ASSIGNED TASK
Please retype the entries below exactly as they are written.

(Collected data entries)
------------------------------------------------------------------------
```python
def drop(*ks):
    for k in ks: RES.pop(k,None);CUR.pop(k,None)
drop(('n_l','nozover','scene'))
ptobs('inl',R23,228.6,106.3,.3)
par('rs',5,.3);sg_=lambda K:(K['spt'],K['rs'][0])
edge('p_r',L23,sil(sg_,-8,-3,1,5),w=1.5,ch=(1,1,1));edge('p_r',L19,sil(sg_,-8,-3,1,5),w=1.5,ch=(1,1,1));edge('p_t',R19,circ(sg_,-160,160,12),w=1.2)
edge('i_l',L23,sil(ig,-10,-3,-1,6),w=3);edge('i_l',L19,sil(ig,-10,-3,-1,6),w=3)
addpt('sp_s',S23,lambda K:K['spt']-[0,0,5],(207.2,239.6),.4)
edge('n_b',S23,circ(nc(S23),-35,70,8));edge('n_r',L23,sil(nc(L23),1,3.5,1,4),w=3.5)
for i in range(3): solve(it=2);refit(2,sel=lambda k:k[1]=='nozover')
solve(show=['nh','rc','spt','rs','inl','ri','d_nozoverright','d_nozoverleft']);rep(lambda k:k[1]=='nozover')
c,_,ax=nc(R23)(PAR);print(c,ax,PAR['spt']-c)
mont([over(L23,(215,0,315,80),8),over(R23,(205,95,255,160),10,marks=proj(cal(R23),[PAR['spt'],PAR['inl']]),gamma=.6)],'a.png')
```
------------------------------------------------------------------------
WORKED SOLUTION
```python
def drop(*ks):
    for k in ks: RES.pop(k,None);CUR.pop(k,None)
drop(('n_l','nozover','scene'))
ptobs('inl',R23,228.6,106.3,.3)
par('rs',5,.3);sg_=lambda K:(K['spt'],K['rs'][0])
edge('p_r',L23,sil(sg_,-8,-3,1,5),w=1.5,ch=(1,1,1));edge('p_r',L19,sil(sg_,-8,-3,1,5),w=1.5,ch=(1,1,1));edge('p_t',R19,circ(sg_,-160,160,12),w=1.2)
edge('i_l',L23,sil(ig,-10,-3,-1,6),w=3);edge('i_l',L19,sil(ig,-10,-3,-1,6),w=3)
addpt('sp_s',S23,lambda K:K['spt']-[0,0,5],(207.2,239.6),.4)
edge('n_b',S23,circ(nc(S23),-35,70,8));edge('n_r',L23,sil(nc(L23),1,3.5,1,4),w=3.5)
for i in range(3): solve(it=2);refit(2,sel=lambda k:k[1]=='nozover')
solve(show=['nh','rc','spt','rs','inl','ri','d_nozoverright','d_nozoverleft']);rep(lambda k:k[1]=='nozover')
c,_,ax=nc(R23)(PAR);print(c,ax,PAR['spt']-c)
mont([over(L23,(215,0,315,80),8),over(R23,(205,95,255,160),10,marks=proj(cal(R23),[PAR['spt'],PAR['inl']]),gamma=.6)],'a.png')
```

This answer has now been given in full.